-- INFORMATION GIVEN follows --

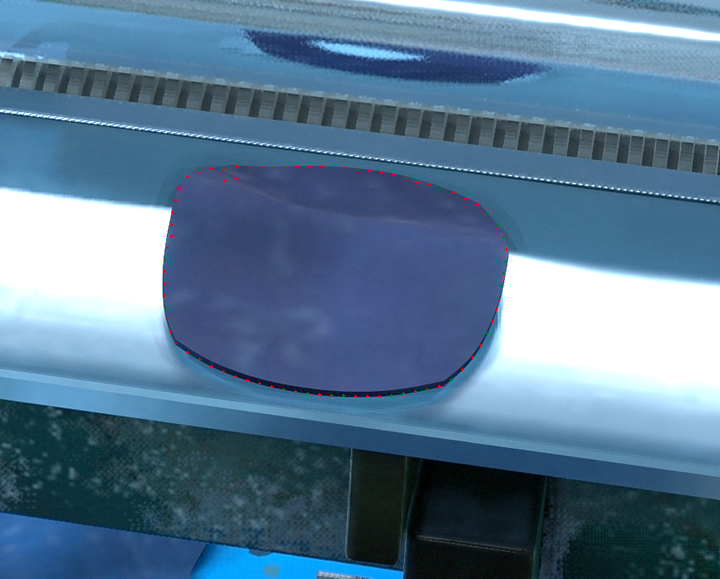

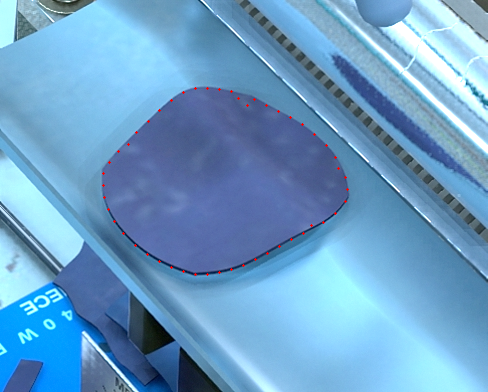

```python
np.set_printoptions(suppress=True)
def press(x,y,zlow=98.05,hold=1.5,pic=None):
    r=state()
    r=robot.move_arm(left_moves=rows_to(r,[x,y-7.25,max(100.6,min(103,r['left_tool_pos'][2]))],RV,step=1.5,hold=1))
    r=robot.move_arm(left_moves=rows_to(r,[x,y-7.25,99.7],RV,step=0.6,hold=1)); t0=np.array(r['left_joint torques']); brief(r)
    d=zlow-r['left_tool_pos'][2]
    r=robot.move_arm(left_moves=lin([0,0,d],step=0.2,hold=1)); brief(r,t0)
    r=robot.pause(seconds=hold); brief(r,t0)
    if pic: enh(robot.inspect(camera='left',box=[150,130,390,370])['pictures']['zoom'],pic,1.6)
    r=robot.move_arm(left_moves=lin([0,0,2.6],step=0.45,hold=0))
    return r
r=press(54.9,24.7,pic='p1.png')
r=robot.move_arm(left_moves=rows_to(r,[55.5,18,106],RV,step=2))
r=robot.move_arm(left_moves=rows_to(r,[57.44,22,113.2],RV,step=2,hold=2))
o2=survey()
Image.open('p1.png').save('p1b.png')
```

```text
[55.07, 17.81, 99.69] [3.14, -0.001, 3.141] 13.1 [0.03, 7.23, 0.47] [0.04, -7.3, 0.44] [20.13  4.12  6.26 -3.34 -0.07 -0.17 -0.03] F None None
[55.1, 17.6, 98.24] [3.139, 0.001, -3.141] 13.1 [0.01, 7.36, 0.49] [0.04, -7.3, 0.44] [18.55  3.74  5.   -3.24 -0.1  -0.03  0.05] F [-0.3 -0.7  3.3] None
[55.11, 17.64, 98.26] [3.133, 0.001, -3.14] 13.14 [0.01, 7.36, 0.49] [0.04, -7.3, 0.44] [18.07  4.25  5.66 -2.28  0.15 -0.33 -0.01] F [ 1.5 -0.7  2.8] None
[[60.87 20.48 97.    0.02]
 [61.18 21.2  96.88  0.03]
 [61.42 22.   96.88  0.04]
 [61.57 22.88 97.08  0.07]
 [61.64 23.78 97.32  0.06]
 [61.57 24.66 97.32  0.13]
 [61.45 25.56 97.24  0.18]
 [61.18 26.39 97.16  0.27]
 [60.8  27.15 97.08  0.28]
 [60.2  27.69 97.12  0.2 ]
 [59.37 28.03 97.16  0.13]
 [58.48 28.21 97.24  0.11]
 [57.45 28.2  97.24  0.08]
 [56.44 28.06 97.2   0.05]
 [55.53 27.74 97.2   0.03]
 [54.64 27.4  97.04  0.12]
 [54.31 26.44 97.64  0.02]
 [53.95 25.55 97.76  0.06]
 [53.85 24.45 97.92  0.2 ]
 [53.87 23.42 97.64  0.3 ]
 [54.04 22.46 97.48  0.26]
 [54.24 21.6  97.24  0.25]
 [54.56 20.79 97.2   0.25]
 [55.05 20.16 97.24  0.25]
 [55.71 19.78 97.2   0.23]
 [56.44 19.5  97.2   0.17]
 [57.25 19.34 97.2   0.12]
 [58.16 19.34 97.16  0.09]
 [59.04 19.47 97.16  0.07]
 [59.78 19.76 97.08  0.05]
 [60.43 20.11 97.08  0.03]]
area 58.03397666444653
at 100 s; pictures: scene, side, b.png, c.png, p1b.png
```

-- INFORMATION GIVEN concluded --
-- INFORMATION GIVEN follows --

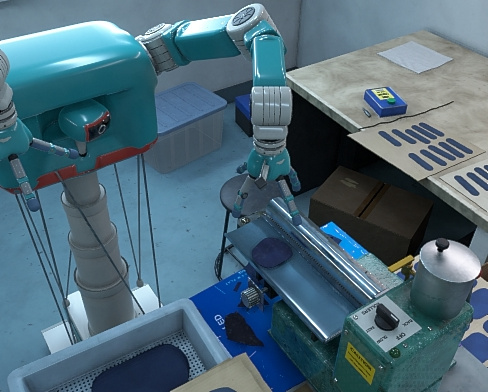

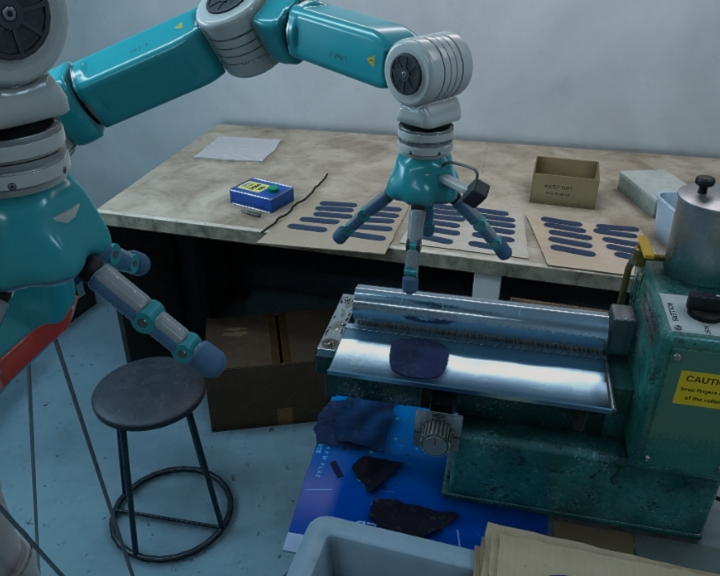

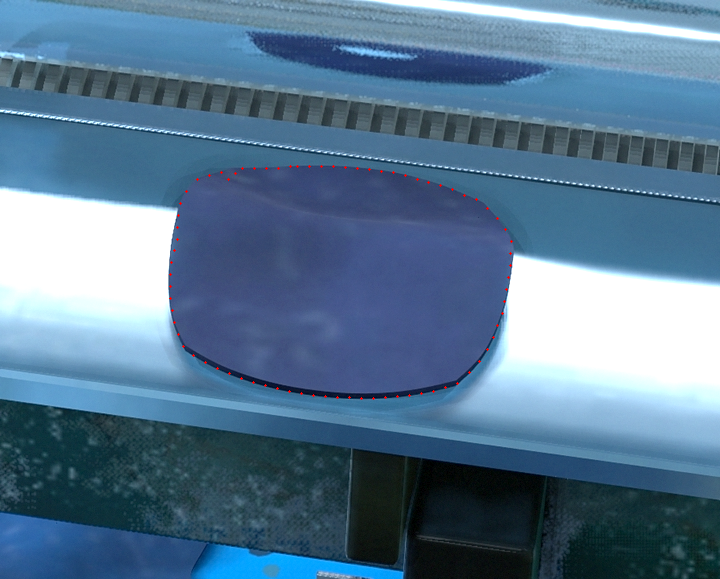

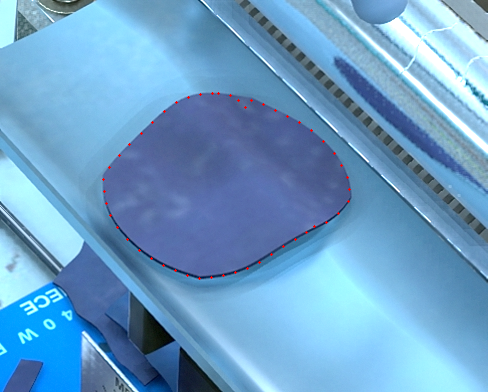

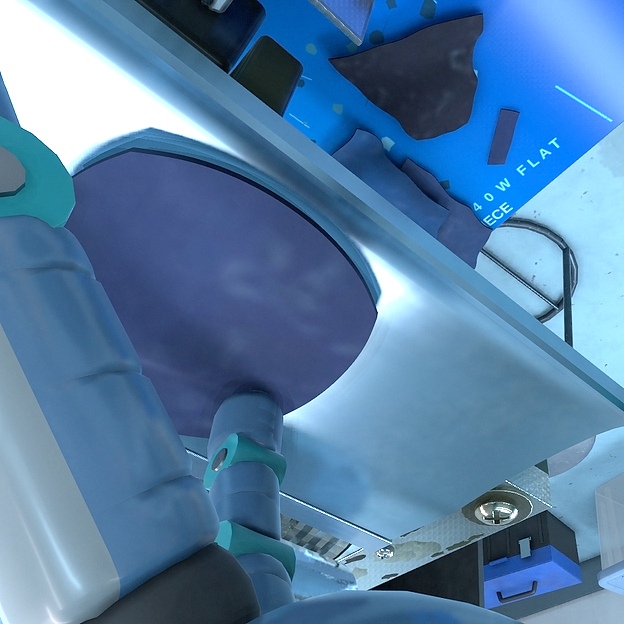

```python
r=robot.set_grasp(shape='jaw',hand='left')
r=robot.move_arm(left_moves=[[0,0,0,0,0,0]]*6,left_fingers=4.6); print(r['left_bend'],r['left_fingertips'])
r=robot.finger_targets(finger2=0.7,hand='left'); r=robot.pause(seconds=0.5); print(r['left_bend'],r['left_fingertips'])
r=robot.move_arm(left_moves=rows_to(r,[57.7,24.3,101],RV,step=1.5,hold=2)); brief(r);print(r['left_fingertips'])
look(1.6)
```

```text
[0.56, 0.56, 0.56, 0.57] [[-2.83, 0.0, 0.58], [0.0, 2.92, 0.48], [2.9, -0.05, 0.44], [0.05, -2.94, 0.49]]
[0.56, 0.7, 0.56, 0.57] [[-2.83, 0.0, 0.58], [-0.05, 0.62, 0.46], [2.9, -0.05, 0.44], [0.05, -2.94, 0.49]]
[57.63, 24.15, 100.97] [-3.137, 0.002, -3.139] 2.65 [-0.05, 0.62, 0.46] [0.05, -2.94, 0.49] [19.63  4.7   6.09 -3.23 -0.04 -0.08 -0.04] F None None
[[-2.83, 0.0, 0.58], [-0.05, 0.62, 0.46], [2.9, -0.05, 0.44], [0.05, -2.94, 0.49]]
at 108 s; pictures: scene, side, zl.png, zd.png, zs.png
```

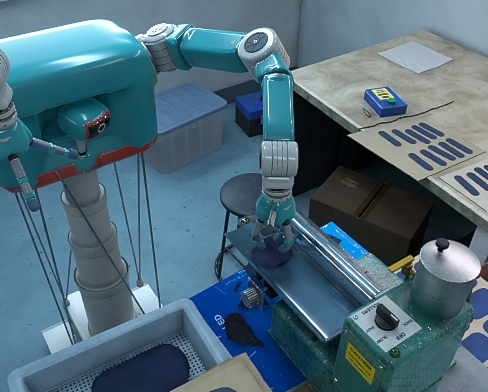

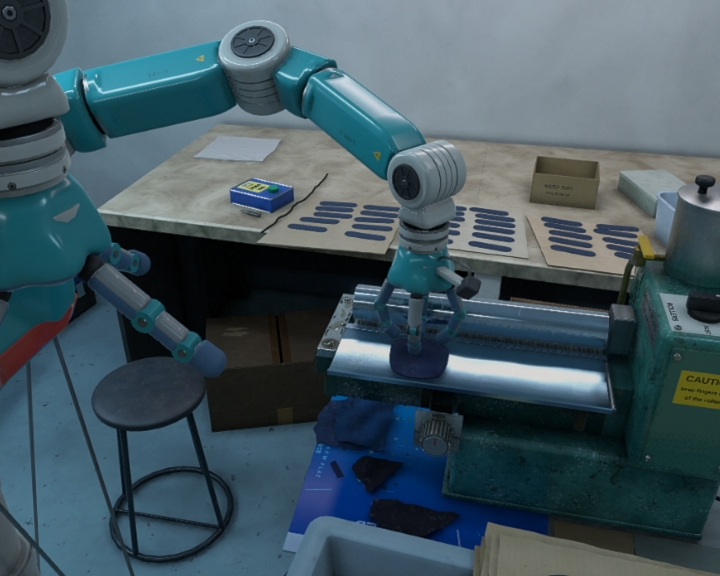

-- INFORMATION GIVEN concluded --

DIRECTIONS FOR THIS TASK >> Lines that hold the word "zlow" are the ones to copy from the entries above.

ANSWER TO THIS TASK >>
def press(x,y,zlow=98.05,hold=1.5,pic=None):
    d=zlow-r['left_tool_pos'][2]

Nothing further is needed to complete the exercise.